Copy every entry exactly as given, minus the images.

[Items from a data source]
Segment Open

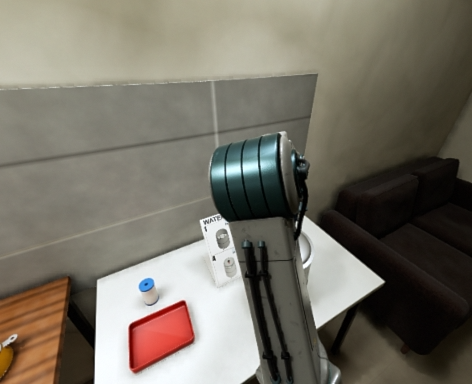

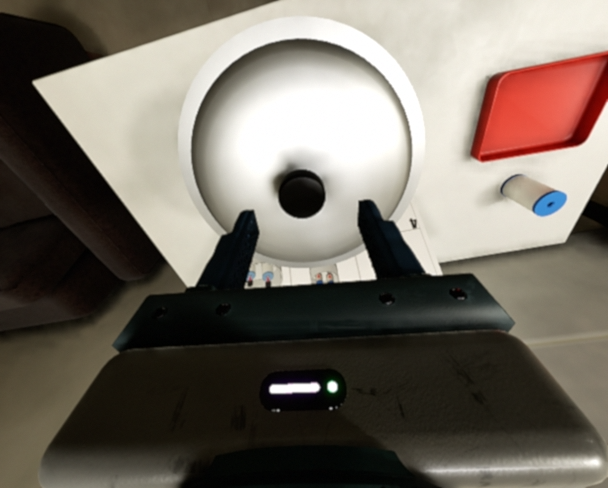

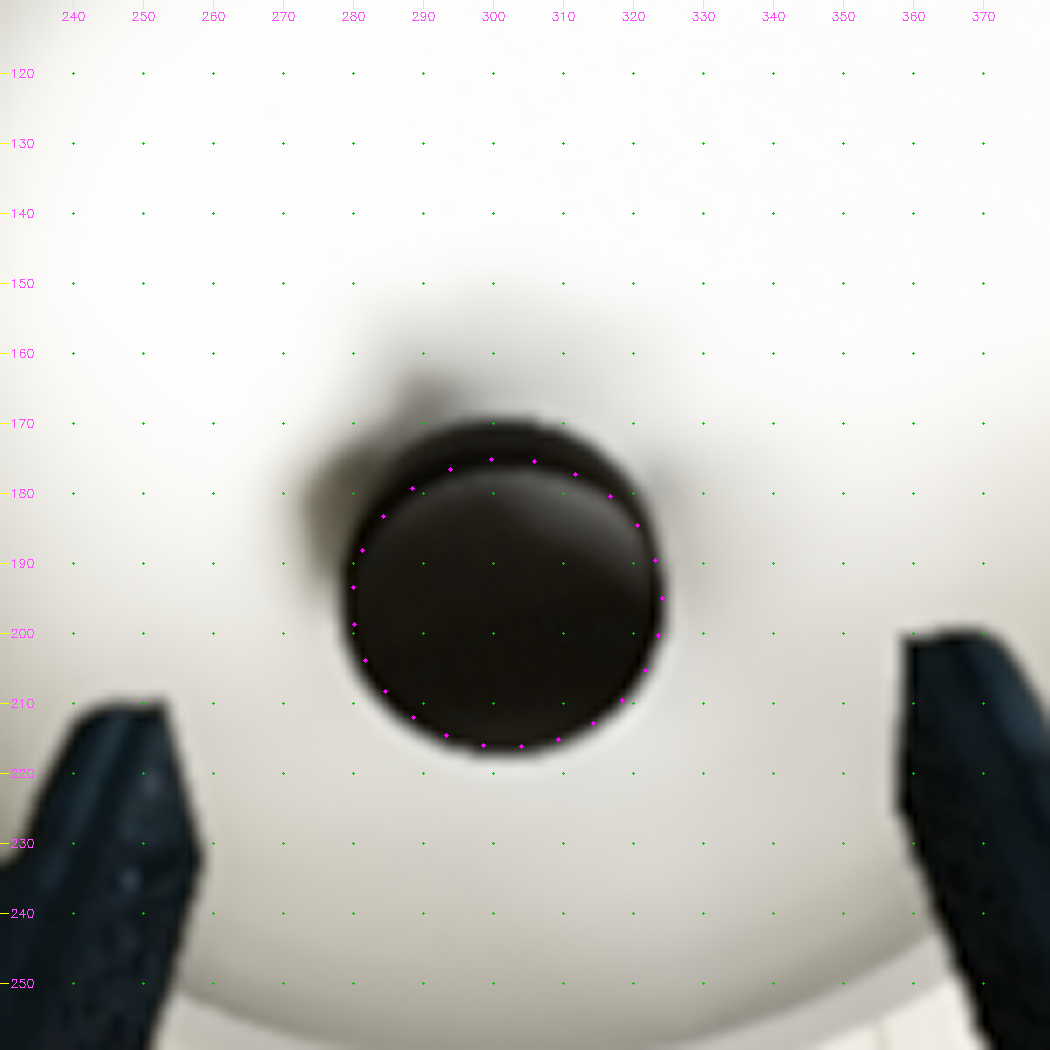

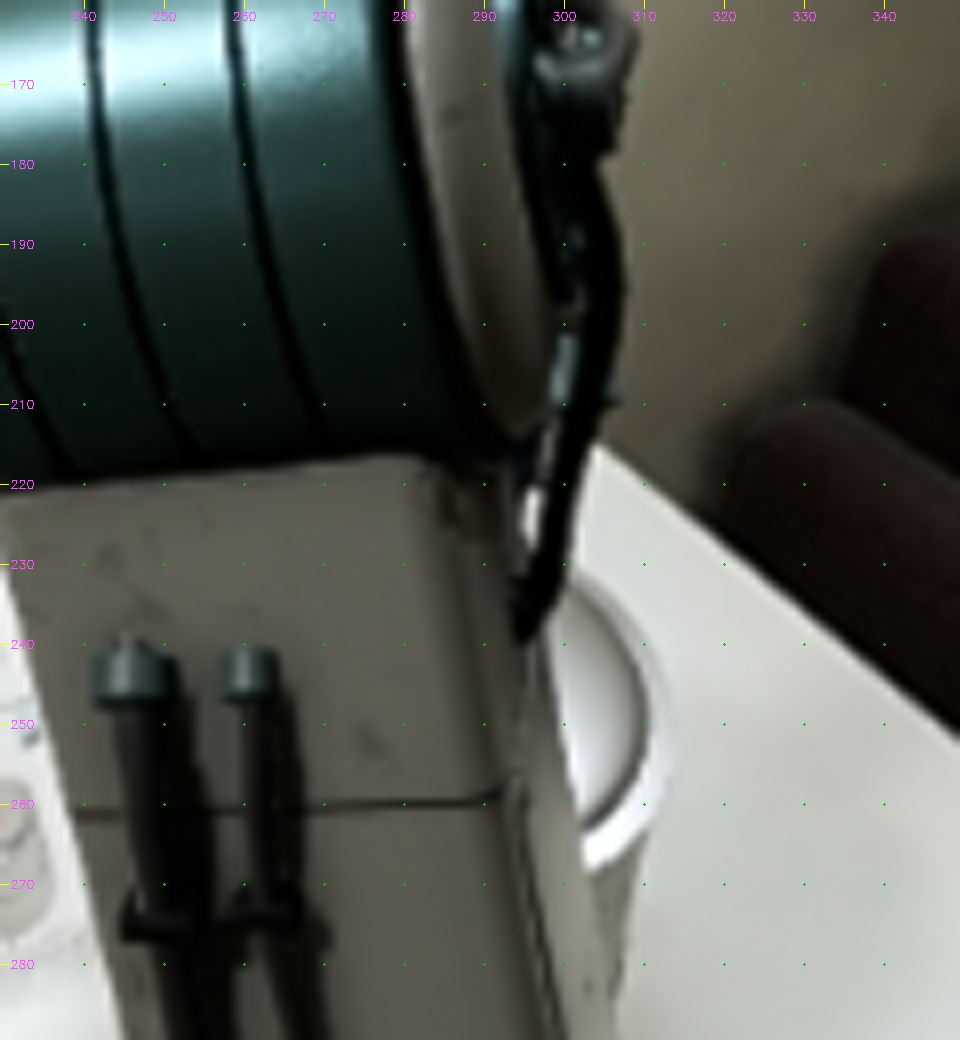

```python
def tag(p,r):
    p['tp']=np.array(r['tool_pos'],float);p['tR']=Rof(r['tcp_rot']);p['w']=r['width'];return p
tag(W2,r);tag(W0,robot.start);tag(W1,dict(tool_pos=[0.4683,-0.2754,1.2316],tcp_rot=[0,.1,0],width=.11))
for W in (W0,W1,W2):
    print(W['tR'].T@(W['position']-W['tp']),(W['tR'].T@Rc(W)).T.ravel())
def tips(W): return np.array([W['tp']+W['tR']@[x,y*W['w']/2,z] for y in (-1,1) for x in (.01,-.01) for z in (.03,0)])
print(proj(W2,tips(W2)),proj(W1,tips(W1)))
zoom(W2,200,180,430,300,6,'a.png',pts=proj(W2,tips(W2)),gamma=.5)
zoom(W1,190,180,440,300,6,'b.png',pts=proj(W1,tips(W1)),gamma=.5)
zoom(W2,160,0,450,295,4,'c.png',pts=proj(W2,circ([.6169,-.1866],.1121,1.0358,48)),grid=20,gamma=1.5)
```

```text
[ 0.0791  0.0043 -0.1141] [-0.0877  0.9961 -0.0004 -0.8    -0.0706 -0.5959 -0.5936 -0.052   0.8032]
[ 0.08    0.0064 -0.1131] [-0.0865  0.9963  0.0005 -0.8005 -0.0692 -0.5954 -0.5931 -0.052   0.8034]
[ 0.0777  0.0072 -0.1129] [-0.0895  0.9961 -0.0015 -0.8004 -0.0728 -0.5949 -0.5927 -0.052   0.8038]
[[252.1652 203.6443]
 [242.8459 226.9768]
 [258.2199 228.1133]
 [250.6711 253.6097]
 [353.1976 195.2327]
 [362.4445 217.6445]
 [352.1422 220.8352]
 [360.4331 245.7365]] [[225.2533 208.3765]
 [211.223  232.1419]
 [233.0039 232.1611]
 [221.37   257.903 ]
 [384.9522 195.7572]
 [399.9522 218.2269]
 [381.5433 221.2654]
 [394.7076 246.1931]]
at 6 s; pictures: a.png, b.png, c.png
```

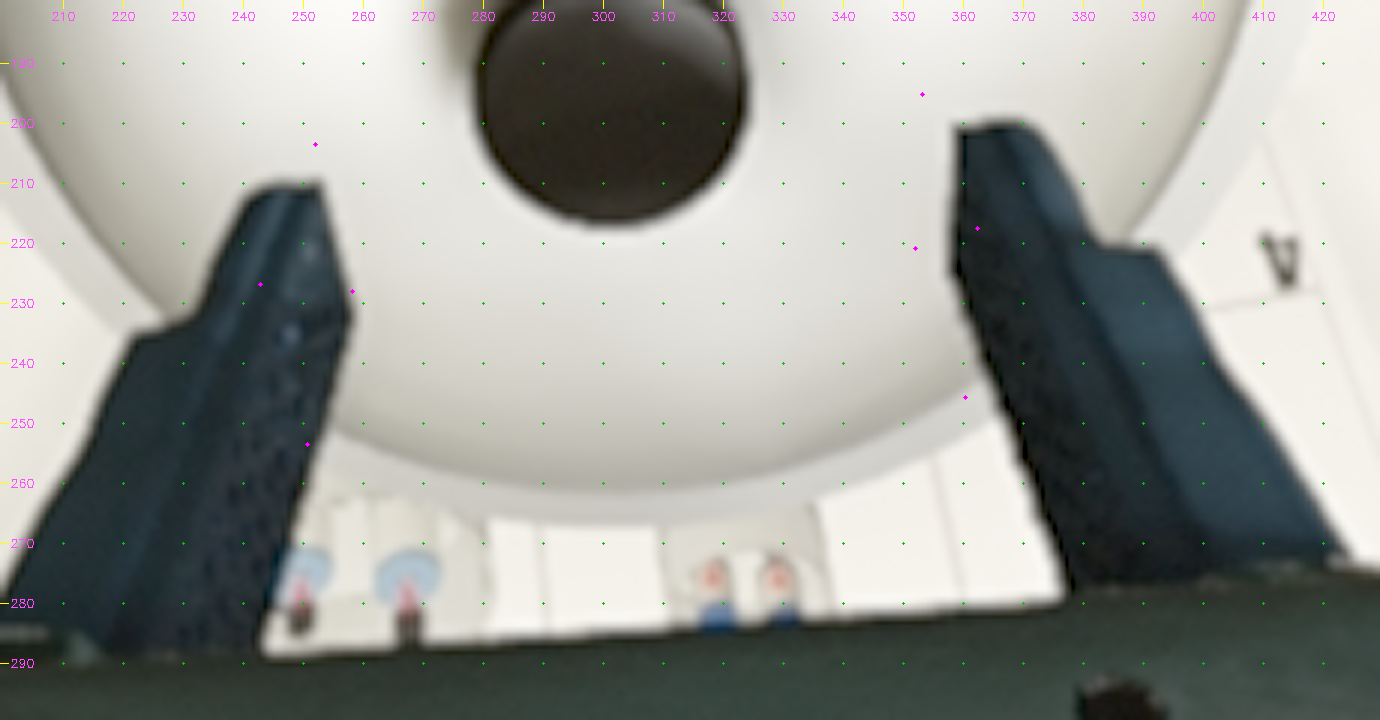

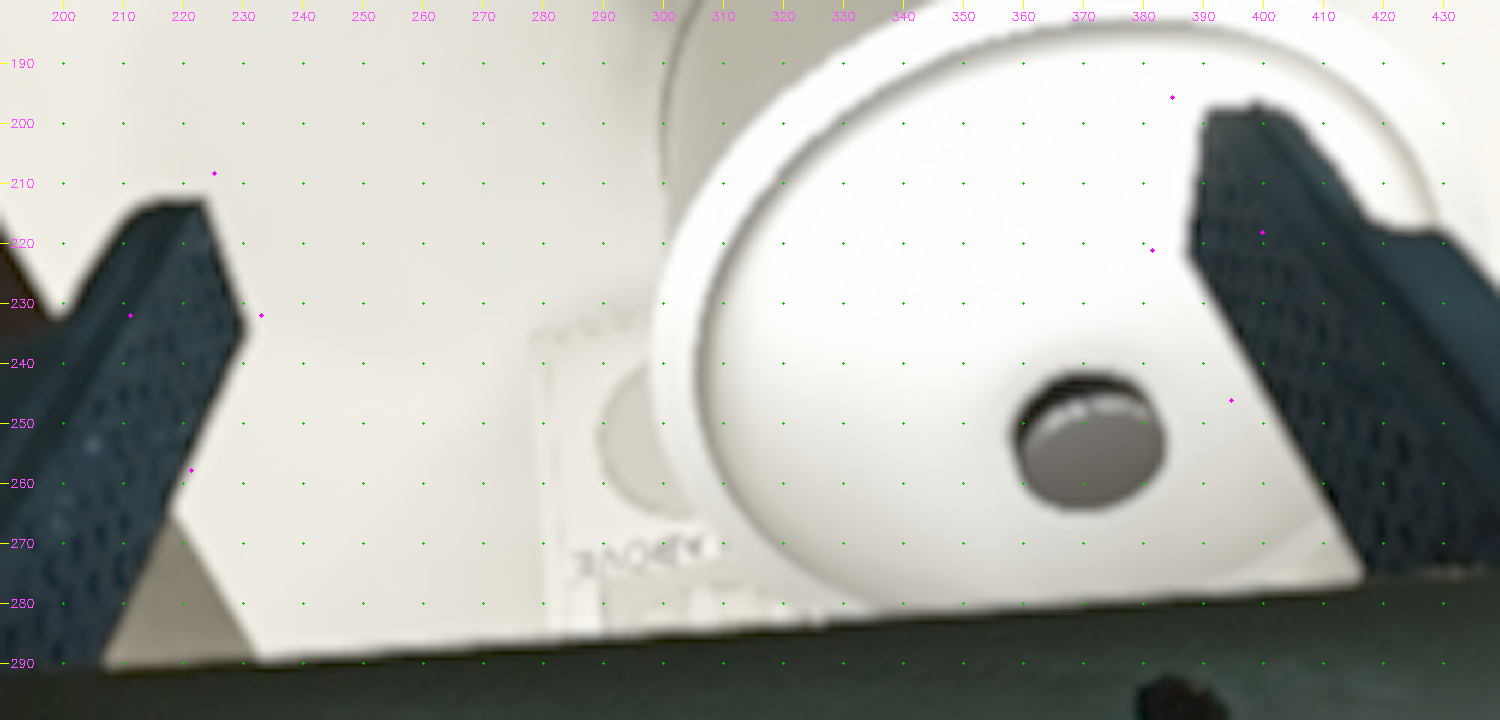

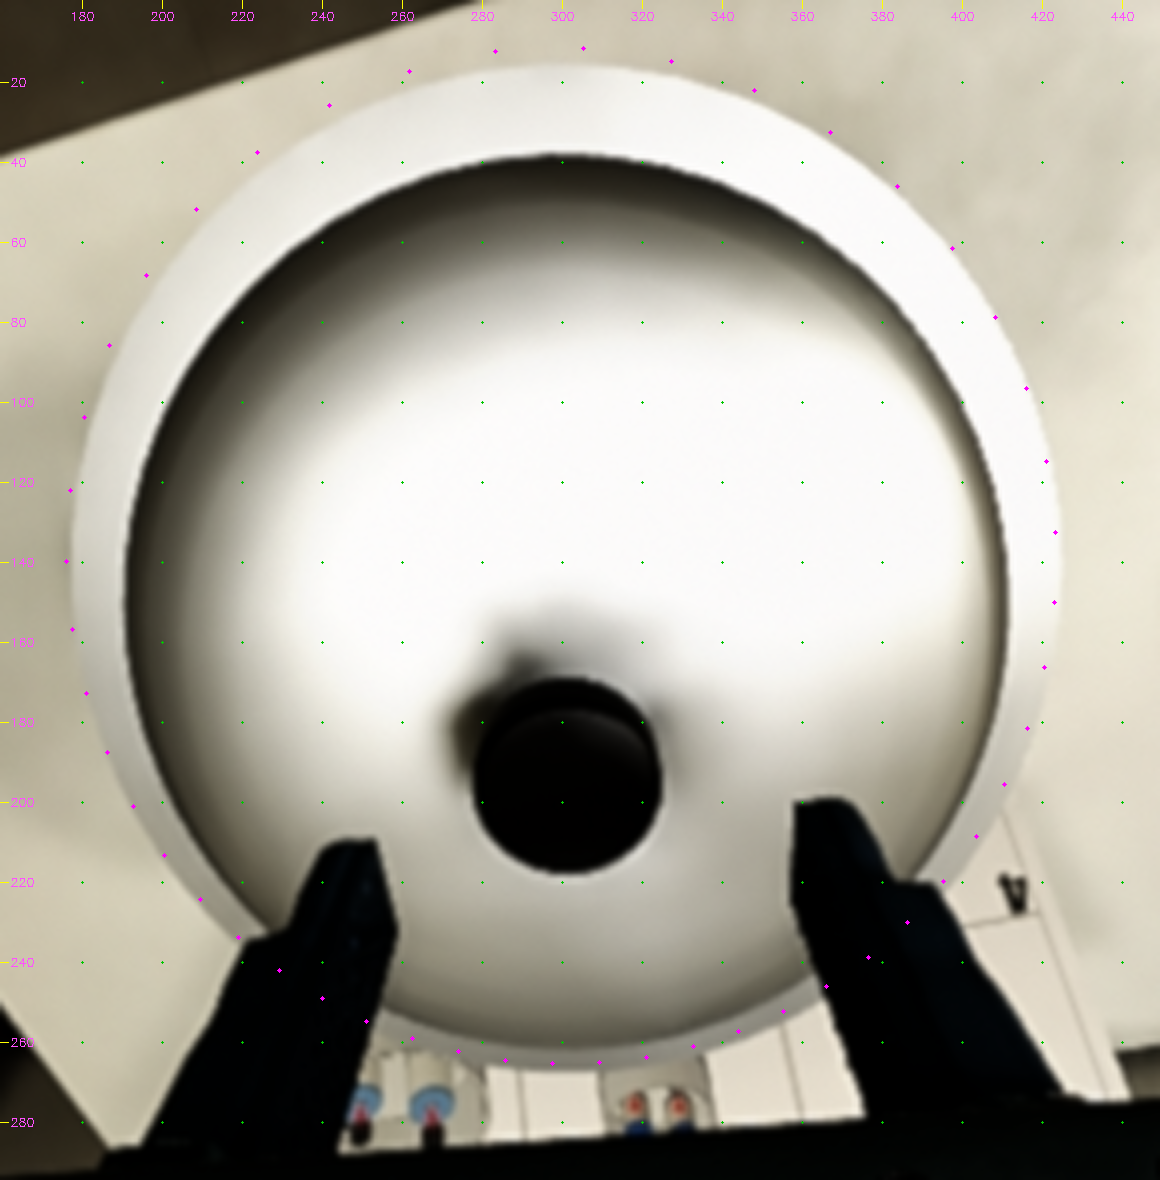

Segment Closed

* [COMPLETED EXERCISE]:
```python
def tag(p,r):
    p['tp']=np.array(r['tool_pos'],float);p['tR']=Rof(r['tcp_rot']);p['w']=r['width'];return p
tag(W2,r);tag(W0,robot.start);tag(W1,dict(tool_pos=[0.4683,-0.2754,1.2316],tcp_rot=[0,.1,0],width=.11))
for W in (W0,W1,W2):
    print(W['tR'].T@(W['position']-W['tp']),(W['tR'].T@Rc(W)).T.ravel())
def tips(W): return np.array([W['tp']+W['tR']@[x,y*W['w']/2,z] for y in (-1,1) for x in (.01,-.01) for z in (.03,0)])
print(proj(W2,tips(W2)),proj(W1,tips(W1)))
zoom(W2,200,180,430,300,6,'a.png',pts=proj(W2,tips(W2)),gamma=.5)
zoom(W1,190,180,440,300,6,'b.png',pts=proj(W1,tips(W1)),gamma=.5)
zoom(W2,160,0,450,295,4,'c.png',pts=proj(W2,circ([.6169,-.1866],.1121,1.0358,48)),grid=20,gamma=1.5)
```

```text
[ 0.0791  0.0043 -0.1141] [-0.0877  0.9961 -0.0004 -0.8    -0.0706 -0.5959 -0.5936 -0.052   0.8032]
[ 0.08    0.0064 -0.1131] [-0.0865  0.9963  0.0005 -0.8005 -0.0692 -0.5954 -0.5931 -0.052   0.8034]
[ 0.0777  0.0072 -0.1129] [-0.0895  0.9961 -0.0015 -0.8004 -0.0728 -0.5949 -0.5927 -0.052   0.8038]
[[252.1652 203.6443]
 [242.8459 226.9768]
 [258.2199 228.1133]
 [250.6711 253.6097]
 [353.1976 195.2327]
 [362.4445 217.6445]
 [352.1422 220.8352]
 [360.4331 245.7365]] [[225.2533 208.3765]
 [211.223  232.1419]
 [233.0039 232.1611]
 [221.37   257.903 ]
 [384.9522 195.7572]
 [399.9522 218.2269]
 [381.5433 221.2654]
 [394.7076 246.1931]]
at 6 s; pictures: a.png, b.png, c.png
```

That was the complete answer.